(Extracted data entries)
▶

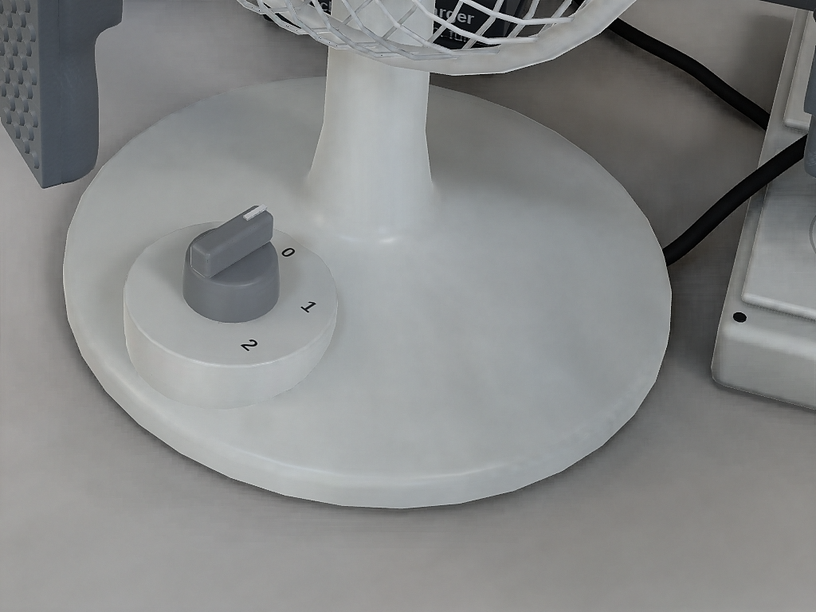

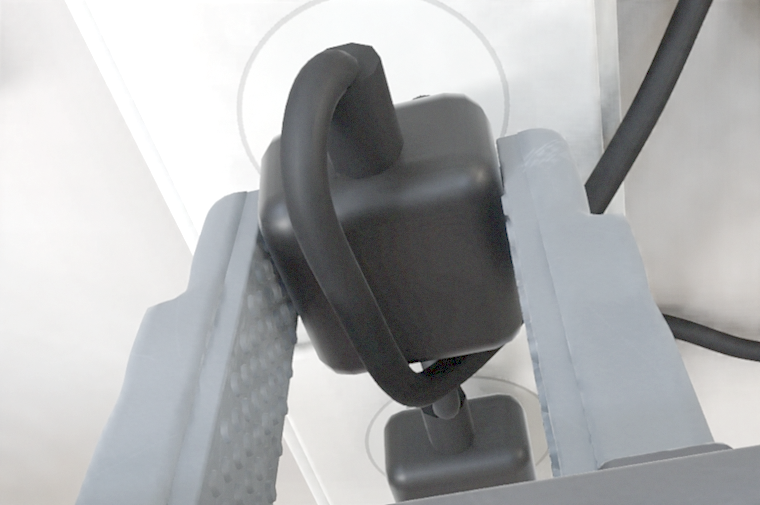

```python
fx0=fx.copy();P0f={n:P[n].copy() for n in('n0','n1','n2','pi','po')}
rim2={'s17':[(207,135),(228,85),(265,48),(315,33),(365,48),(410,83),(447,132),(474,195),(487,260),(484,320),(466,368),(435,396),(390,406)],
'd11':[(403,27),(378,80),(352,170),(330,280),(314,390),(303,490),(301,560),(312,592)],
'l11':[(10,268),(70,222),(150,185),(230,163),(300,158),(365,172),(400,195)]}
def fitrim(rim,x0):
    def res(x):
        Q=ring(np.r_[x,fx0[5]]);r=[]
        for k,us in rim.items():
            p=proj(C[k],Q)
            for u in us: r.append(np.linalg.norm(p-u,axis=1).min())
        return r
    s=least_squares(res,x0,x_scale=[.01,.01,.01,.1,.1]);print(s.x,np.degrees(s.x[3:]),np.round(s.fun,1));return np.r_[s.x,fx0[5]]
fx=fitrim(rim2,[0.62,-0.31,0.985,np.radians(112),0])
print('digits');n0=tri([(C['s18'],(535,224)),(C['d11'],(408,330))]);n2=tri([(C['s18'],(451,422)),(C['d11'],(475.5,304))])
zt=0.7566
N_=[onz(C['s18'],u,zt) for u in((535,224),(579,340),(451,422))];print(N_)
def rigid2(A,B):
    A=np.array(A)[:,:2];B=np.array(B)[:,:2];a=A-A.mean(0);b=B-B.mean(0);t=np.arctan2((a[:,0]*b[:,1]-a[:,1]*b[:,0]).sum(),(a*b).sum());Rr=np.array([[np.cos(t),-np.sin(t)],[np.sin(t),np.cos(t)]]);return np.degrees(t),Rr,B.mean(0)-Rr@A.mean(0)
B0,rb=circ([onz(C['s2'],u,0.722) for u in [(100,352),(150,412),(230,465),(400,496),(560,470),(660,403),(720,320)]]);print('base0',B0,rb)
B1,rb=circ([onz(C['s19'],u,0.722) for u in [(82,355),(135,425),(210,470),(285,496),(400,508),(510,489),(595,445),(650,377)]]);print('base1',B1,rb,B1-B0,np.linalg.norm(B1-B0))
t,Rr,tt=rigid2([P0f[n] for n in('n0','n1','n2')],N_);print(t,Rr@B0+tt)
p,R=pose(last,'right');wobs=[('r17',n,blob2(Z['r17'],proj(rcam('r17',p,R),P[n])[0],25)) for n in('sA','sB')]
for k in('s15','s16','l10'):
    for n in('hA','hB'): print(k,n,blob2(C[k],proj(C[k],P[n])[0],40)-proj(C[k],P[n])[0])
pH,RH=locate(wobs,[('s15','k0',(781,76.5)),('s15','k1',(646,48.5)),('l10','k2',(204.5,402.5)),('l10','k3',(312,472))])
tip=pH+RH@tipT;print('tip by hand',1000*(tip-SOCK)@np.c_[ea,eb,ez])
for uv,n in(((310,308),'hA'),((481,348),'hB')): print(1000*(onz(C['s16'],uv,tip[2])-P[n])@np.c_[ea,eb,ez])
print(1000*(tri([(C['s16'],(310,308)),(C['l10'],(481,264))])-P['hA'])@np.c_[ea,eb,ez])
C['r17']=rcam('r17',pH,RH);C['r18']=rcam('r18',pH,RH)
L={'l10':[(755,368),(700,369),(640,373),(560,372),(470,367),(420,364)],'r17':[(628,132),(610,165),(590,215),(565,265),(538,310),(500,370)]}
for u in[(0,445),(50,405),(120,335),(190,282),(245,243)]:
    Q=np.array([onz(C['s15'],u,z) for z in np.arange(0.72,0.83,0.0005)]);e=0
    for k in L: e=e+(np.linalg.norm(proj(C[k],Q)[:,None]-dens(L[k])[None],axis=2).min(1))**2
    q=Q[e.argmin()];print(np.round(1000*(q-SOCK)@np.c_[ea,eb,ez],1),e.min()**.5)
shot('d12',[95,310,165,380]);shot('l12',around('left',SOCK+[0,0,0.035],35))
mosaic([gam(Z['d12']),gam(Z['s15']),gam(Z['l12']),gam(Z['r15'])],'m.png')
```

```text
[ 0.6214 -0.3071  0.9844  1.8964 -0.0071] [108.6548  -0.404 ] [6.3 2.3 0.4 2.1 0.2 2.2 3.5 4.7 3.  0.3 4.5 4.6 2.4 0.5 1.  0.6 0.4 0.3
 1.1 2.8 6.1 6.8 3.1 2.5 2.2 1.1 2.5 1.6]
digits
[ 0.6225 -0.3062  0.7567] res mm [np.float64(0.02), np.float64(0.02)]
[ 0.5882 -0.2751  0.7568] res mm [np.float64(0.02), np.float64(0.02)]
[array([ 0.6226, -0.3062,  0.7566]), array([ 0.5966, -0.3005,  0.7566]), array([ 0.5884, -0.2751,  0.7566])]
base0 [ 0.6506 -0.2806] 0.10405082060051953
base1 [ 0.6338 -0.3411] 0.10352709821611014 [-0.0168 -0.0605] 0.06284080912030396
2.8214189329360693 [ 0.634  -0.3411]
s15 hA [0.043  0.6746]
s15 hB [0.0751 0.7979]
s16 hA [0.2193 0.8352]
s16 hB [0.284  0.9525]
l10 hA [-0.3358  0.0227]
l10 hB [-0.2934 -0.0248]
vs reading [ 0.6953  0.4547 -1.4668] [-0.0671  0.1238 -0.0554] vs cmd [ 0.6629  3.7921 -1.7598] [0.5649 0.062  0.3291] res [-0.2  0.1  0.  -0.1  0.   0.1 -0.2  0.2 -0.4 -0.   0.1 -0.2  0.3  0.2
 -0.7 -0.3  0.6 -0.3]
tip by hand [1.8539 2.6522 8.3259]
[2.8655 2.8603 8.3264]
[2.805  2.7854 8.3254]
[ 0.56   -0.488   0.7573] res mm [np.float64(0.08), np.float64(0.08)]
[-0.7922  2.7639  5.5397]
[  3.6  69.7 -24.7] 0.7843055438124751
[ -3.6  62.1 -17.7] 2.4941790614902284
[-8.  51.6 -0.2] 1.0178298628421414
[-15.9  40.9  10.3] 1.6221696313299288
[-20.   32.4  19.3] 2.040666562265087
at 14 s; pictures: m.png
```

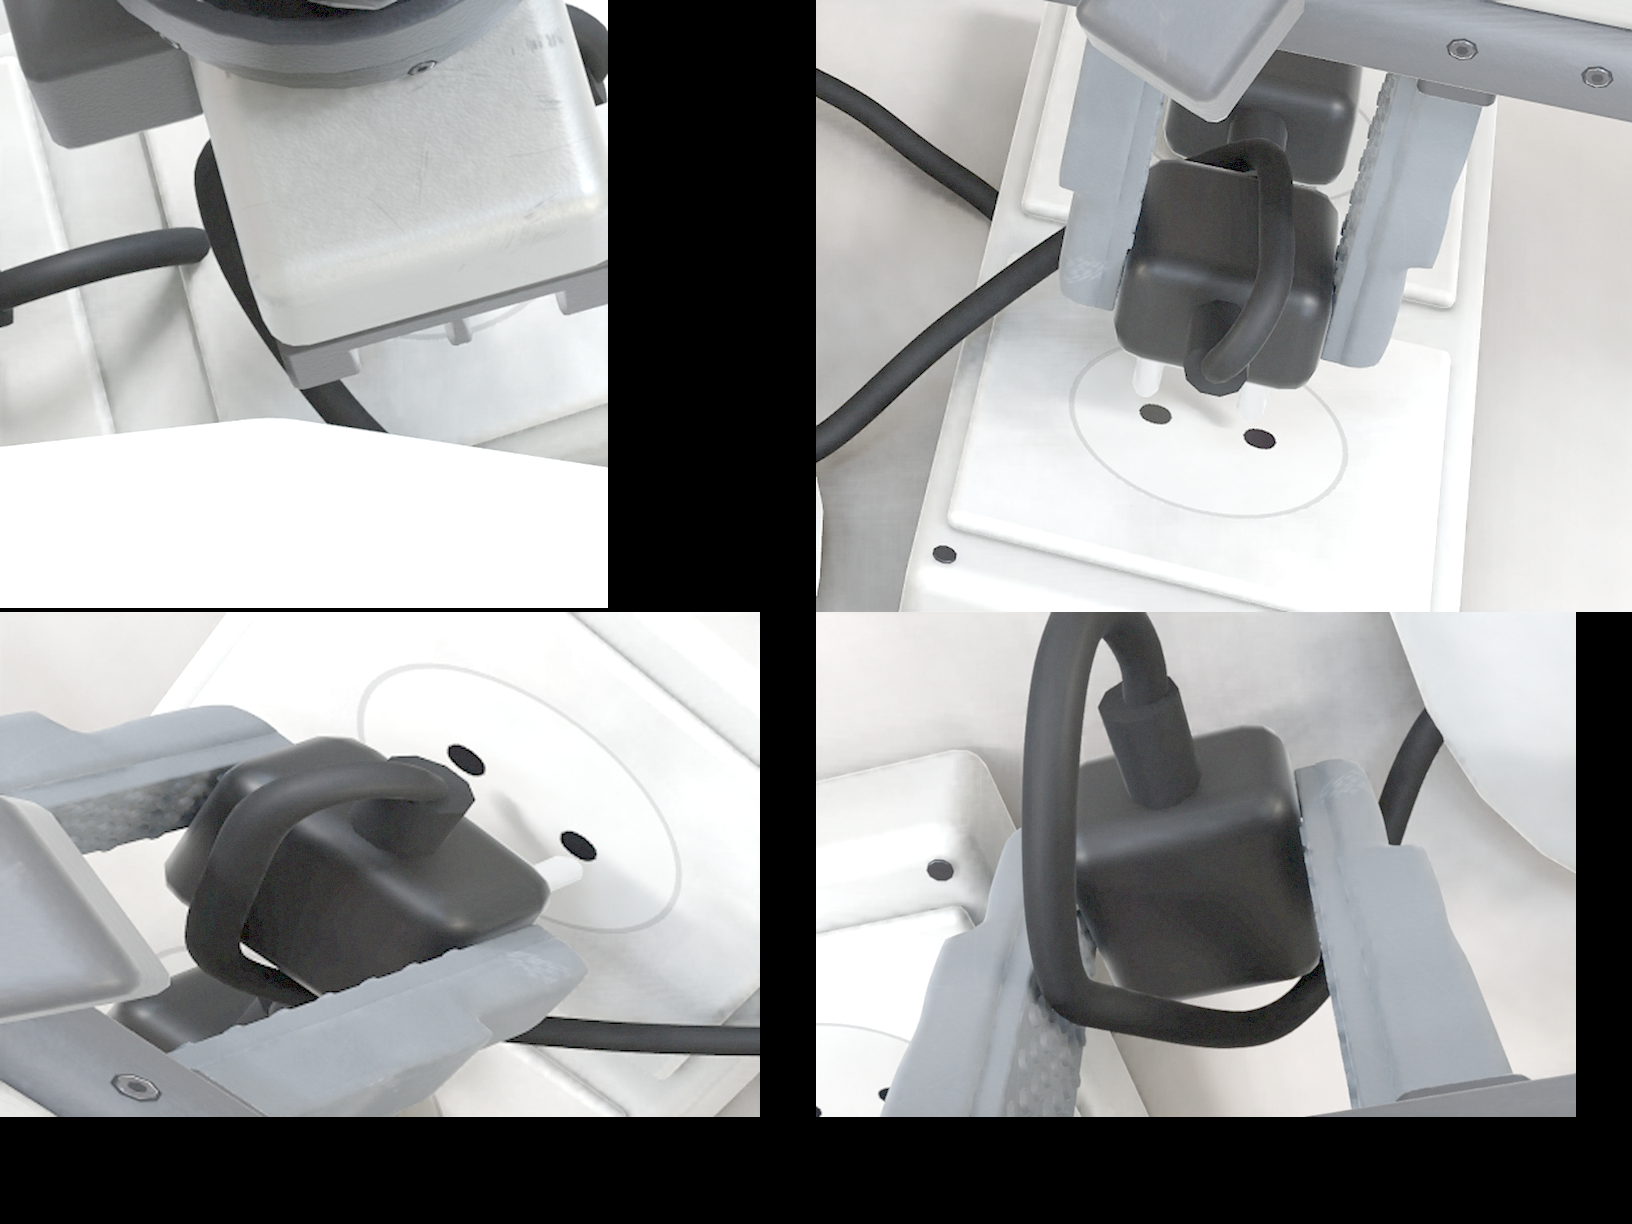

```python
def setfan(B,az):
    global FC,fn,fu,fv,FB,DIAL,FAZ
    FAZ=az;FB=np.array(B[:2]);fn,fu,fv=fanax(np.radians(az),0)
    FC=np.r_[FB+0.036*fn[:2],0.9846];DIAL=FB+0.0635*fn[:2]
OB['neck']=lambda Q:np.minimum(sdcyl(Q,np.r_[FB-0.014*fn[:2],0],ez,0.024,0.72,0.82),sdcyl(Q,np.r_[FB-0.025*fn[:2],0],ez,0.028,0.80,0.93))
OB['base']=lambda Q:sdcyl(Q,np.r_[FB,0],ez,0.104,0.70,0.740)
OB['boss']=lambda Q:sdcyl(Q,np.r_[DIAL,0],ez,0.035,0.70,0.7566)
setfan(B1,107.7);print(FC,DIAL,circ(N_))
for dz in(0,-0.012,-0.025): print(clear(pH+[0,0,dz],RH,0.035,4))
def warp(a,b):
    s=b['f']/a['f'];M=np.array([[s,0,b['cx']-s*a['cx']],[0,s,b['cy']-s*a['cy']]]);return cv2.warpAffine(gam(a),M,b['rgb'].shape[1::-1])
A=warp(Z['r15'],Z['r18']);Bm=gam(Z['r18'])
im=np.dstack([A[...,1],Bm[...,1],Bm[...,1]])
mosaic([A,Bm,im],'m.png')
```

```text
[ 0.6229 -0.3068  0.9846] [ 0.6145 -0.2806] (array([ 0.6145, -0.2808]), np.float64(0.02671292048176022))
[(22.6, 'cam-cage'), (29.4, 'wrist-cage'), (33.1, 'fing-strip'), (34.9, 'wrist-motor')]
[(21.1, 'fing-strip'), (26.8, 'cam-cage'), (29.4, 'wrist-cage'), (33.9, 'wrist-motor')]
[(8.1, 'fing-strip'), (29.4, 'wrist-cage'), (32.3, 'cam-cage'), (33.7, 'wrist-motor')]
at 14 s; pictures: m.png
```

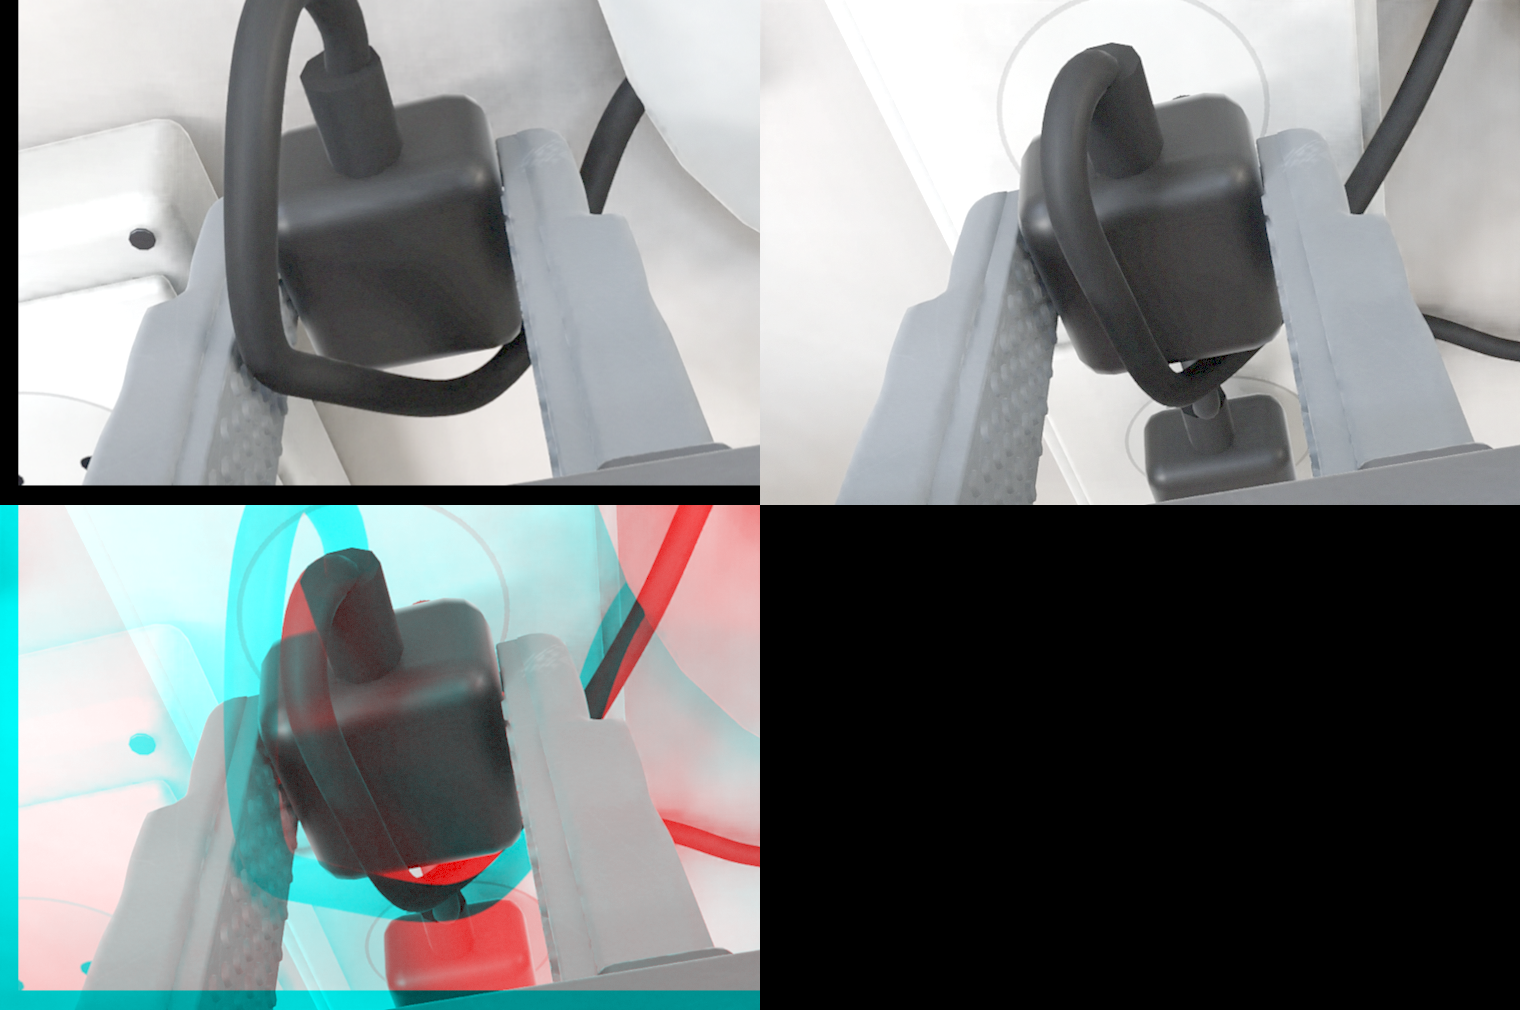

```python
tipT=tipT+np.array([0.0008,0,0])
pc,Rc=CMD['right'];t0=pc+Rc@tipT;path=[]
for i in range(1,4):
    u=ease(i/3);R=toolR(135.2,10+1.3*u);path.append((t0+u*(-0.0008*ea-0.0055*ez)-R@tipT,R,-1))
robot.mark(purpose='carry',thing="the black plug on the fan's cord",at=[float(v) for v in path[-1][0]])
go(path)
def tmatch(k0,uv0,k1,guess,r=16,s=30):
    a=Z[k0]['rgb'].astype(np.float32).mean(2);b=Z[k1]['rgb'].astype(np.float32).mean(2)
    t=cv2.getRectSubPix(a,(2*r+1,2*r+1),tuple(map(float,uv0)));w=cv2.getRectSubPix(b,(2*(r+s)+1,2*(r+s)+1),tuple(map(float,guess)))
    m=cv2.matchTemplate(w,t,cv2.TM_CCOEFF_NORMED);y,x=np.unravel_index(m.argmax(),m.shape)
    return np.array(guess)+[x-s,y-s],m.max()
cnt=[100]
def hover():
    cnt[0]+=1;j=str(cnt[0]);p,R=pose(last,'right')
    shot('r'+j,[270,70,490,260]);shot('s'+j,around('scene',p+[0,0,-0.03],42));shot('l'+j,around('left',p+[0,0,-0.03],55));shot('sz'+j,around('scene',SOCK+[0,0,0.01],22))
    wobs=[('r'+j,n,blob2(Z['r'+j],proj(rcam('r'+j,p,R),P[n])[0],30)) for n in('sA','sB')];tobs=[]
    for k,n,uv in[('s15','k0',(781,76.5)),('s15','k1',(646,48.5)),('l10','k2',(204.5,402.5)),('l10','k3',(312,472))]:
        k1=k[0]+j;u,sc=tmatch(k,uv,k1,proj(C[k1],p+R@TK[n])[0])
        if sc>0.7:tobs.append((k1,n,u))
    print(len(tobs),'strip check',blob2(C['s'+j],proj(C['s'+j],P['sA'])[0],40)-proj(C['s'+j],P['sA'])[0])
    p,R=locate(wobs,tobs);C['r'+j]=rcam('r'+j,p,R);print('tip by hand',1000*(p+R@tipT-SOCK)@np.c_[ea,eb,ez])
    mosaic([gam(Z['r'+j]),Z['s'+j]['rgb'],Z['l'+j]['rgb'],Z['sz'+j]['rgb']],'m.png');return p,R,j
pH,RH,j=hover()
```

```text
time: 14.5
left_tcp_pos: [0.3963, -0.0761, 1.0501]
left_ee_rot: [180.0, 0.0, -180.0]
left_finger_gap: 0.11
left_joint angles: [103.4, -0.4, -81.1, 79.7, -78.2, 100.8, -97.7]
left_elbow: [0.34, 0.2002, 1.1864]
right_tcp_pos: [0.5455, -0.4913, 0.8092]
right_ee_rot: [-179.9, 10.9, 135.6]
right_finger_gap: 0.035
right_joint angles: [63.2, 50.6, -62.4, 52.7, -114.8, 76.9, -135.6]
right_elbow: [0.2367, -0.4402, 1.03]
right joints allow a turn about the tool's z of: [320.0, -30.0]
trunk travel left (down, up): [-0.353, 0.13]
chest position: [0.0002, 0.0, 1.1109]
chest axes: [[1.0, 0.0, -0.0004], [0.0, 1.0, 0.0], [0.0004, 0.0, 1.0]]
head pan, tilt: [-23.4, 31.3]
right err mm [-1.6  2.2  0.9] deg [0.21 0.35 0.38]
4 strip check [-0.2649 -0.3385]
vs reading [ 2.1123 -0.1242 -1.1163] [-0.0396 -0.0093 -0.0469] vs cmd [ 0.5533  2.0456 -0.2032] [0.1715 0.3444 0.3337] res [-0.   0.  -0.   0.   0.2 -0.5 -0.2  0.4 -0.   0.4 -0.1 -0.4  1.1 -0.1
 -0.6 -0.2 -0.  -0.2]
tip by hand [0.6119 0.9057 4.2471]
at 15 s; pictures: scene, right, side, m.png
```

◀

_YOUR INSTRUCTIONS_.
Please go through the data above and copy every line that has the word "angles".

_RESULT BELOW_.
left_joint angles: [103.4, -0.4, -81.1, 79.7, -78.2, 100.8, -97.7]
right_joint angles: [63.2, 50.6, -62.4, 52.7, -114.8, 76.9, -135.6]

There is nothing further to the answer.